- Colour of the Command
- Active: 1998–2015
- Country: Finland
- Branch: Finnish Navy
- Role: Coastal defence
- Size: 850 career personnel, 1,400 conscripts
- Part of: Finnish Navy
- Headquarters: Upinniemi, Kirkkonummi
- Nickname: SLMEPA
- March: Suomenlahden marssi
- Equipment: MTO 85, 130 TK, Hamina class, Pohjanmaa

= Gulf of Finland Naval Command =

Gulf of Finland Naval Command (Suomenlahden meripuolustusalue, Finska vikens marinkommando) was a Finnish Navy unit headquartered in Upinniemi, Kirkkonummi.

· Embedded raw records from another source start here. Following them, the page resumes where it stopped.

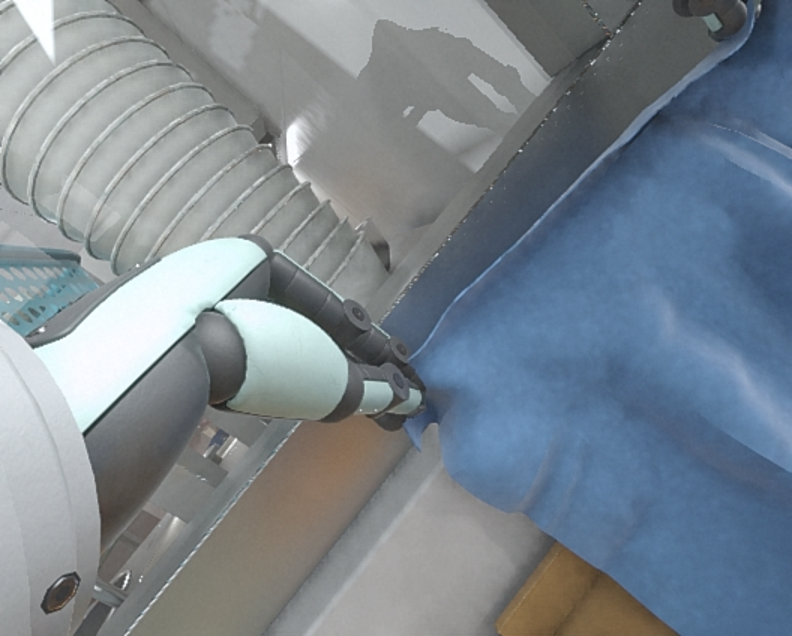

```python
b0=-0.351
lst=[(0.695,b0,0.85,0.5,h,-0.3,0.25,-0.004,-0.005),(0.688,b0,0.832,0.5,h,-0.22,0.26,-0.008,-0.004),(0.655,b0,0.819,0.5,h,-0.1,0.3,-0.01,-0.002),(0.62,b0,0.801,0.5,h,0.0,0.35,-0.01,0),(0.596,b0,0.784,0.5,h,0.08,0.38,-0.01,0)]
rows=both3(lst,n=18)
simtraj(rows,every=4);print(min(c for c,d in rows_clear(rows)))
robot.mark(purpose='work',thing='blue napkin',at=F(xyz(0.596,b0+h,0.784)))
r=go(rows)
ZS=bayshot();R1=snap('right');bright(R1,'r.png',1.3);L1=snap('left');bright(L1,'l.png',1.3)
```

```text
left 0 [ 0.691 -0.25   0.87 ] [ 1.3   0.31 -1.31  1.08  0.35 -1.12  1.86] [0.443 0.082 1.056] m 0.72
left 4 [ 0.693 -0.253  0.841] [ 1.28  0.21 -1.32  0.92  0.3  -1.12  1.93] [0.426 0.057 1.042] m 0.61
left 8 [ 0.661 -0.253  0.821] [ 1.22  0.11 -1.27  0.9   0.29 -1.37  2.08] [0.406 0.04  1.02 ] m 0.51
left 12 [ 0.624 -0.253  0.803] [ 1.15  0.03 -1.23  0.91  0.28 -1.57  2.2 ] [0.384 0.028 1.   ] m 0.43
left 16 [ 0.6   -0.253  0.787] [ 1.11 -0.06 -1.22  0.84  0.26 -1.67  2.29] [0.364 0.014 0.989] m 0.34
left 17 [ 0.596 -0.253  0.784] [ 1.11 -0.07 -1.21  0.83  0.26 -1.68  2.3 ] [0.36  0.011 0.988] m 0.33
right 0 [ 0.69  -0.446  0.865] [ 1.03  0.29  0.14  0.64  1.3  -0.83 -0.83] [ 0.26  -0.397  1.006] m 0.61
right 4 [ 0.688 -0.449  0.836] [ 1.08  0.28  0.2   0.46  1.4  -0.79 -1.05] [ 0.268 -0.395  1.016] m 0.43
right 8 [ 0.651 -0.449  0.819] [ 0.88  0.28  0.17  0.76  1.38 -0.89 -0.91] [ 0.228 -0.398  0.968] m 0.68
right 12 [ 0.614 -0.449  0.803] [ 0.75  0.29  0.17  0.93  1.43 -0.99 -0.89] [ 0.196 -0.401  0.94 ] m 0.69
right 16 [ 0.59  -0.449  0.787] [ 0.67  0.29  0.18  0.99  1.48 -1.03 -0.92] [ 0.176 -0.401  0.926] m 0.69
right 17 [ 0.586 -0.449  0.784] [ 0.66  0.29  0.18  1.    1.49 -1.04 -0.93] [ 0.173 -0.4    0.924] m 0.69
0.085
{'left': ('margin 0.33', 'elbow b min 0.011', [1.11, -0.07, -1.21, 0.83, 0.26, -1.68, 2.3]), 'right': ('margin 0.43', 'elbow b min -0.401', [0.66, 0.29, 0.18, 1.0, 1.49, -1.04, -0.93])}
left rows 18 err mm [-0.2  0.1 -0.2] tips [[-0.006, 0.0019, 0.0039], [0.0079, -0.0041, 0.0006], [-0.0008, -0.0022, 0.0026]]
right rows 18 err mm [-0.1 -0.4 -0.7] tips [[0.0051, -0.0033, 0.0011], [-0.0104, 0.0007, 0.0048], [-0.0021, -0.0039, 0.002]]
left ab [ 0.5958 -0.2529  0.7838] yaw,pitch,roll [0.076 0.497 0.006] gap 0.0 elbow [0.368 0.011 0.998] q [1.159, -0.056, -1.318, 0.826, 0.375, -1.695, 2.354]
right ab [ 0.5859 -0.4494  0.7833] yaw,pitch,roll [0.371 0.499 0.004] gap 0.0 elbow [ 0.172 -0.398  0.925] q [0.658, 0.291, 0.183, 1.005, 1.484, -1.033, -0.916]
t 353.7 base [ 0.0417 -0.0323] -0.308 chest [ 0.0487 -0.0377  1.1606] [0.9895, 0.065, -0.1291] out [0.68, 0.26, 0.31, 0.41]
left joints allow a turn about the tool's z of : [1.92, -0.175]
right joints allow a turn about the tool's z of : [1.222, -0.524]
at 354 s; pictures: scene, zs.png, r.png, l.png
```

The main duty of the Gulf of Finland Naval Command during normal condition was the surveillance of Finnish territorial waters and maintaining territorial integrity. In addition, the Command trained conscripts to fulfill duties in the war-time organisation of the Finnish Defence Forces. The readiness fortresses and particular other units of the Command were permanently in a state of high readiness. The Command was succeeded in 2015 by the Coastal Brigade.

==Organisation==
- 7th Missile Squadron (7. Ohjuslaivue), operating Hamina class fast attack craft and Kiisla class patrol vessels.
- 5th Mine Warfare Squadron (5. Miinalaivue), operating Pohjanmaa and Pansio class minelayers. The squadron also includes the Finnish Navy Diving School, training conscripts and career personnel as combat and work divers.
- Suomenlinna Coastal Regiment, responsible for continuously keeping Isosaari fortress in state of readiness.
- Kotka Coast Battalion, responsible for the surveillance and defence of Kymenlaakso coast, including the major ports of Hamina and Kotka. The Battalion mans the Haapasaari Marine Surveillance Station and the maintains the fortress of Kirkonmaa at high readiness.
- Porkkala Coast Battalion (Porkkalan Rannikkopataljoona), responsible for providing logistics, force protection and coastal artillery support for the command headquarters in Upinniemi. In conscript training, the Battalion specializes in producing marine reconnaissance units of the Finnish Navy
- Navy Training Center (Merivoimien Koulutuskeskus), a unit responsible for the induction and basic training of most Finnish Navy conscripts. The Center also operates a large NCO school and provides training for rank-and-file logistics specialists. From time to time, the Center produced coastal infantry units.